Plastic on the other hand can only be down-cycled, i.e its chemical integrity deteriorates with each stage of recycling and a bottle will never be a bottle again; it will probably end up as a chair or a plastic casing for a TV and it’s useful life is unlikely to make it past that. It also has a tendency to leach chemicals over time and if you place your plastic bottles too close to other chemicals there is a good chance that they will taint the contents.
So it sounds simple, glass is the better option? Well yes, unless you count the cost in money; once you look at the transportation cost of a much heavier glass bottle, in the globalised market that we live in, coupled with our desire to have it all at the lowest possible monetary cost, the answer is plastic!

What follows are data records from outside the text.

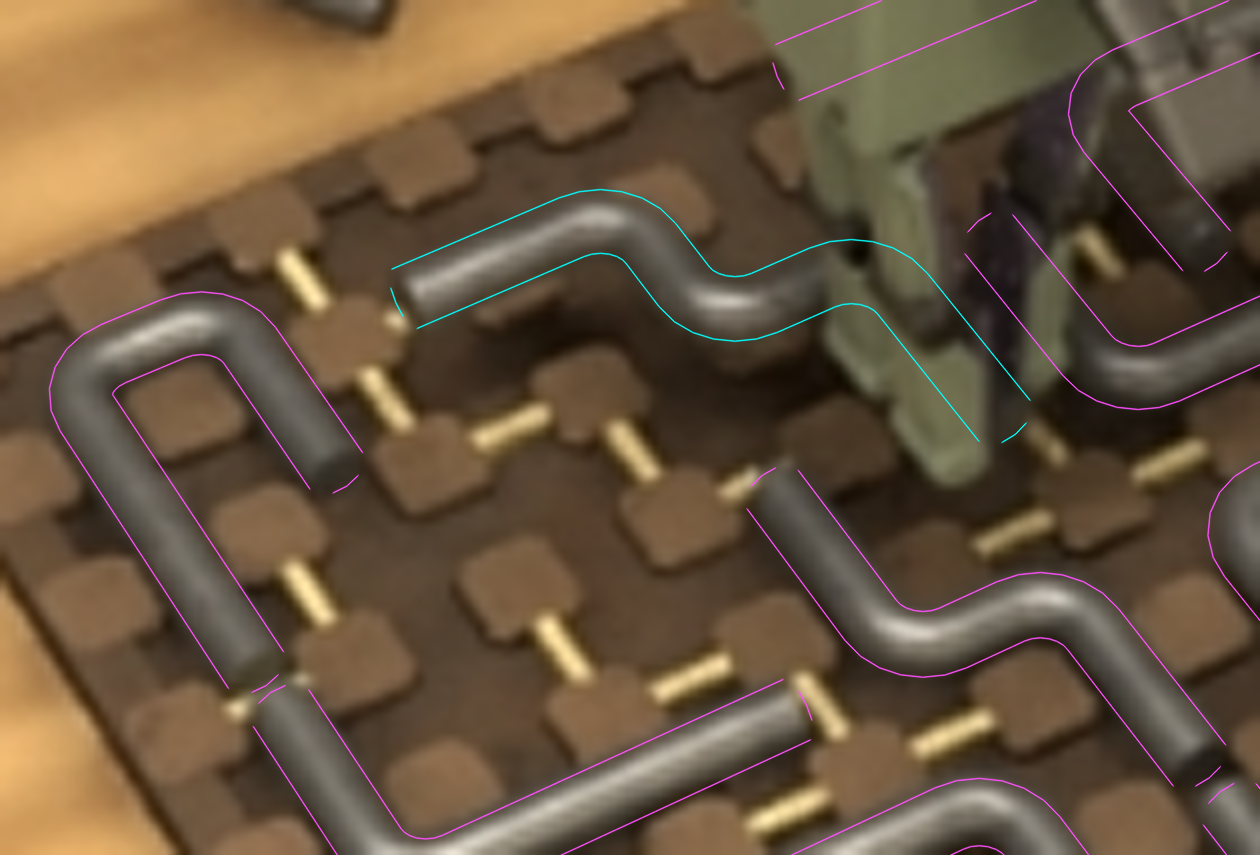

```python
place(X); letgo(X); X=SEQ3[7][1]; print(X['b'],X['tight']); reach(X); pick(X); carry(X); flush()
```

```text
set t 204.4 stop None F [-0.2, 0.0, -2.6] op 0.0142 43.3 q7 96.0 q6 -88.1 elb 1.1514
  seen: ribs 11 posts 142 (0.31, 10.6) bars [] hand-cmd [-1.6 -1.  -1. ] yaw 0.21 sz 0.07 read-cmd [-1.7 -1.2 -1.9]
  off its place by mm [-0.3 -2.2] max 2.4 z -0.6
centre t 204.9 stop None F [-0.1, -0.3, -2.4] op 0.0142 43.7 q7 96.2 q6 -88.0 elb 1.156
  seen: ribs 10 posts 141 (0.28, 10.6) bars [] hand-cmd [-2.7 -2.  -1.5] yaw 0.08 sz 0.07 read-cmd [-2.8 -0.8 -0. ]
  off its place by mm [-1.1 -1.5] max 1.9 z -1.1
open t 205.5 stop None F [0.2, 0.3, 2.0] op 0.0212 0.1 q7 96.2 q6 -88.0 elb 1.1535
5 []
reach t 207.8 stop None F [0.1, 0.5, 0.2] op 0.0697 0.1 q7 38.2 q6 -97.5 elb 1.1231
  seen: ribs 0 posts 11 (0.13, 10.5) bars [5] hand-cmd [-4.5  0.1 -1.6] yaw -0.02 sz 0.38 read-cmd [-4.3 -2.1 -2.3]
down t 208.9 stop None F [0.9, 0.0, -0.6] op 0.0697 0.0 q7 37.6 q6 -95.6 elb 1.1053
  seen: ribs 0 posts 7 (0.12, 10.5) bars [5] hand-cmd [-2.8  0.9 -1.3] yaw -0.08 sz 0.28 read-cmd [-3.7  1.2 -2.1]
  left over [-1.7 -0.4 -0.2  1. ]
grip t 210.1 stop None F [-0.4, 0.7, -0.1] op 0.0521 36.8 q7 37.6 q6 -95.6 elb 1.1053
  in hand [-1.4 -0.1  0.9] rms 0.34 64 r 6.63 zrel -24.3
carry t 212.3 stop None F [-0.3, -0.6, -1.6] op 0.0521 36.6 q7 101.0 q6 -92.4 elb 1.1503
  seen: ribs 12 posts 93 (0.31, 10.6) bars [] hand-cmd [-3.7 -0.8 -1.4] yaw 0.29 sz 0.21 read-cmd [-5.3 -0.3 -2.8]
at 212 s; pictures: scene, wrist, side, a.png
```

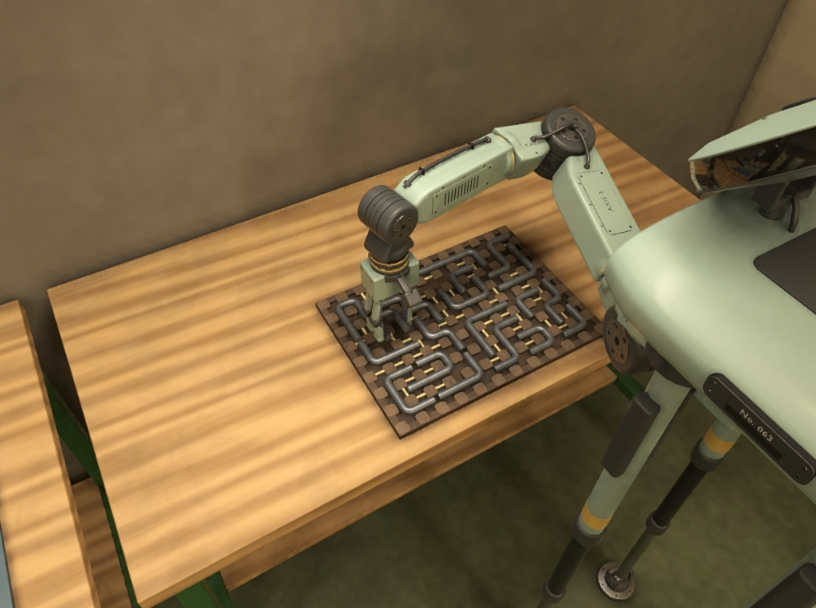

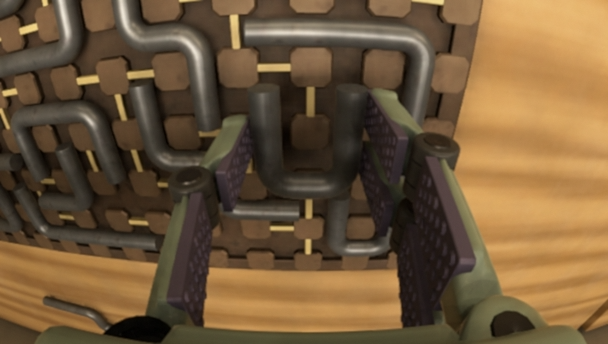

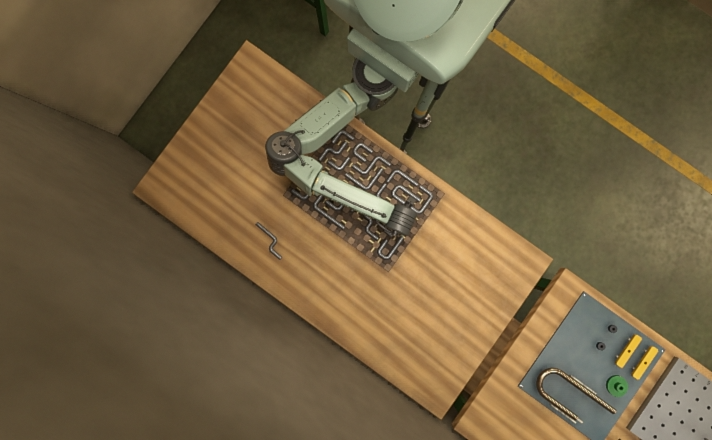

Of course if we go back in time, or move to Poland, business is still run at a (relatively) local level; the soft drinks firms and breweries still work with glass and the good old fashioned deposit system, compelling you to go back with your empties, turns the tables on plastic once again. Because if a glass bottle is reused its cost reduces; not only environmentally but monetarily, and there is no getting away from the fact that beer tastes so much better from a bottle 🙂
My only hope is that as the worlds oil reserves deplete and the cost of producing plastic (dervived from oil) increases, then we will have no option but to return to glass.
As you may imagine I could go on, but I think I’ve probably exhausted you if you got this far; but I will leave you with one final observation as I drink my Tatra beer out of a returnable glass bottle at a cost of 1.90Pln (38p,$0.65, €.049) If I go to Tescos (yea right) then I would pay almost double that for a can of Carlsberg (or any choice of tinned European beer)
Thankfully beer doesn’t come in plastic bottles yet, or there would be a real environmental disaster!!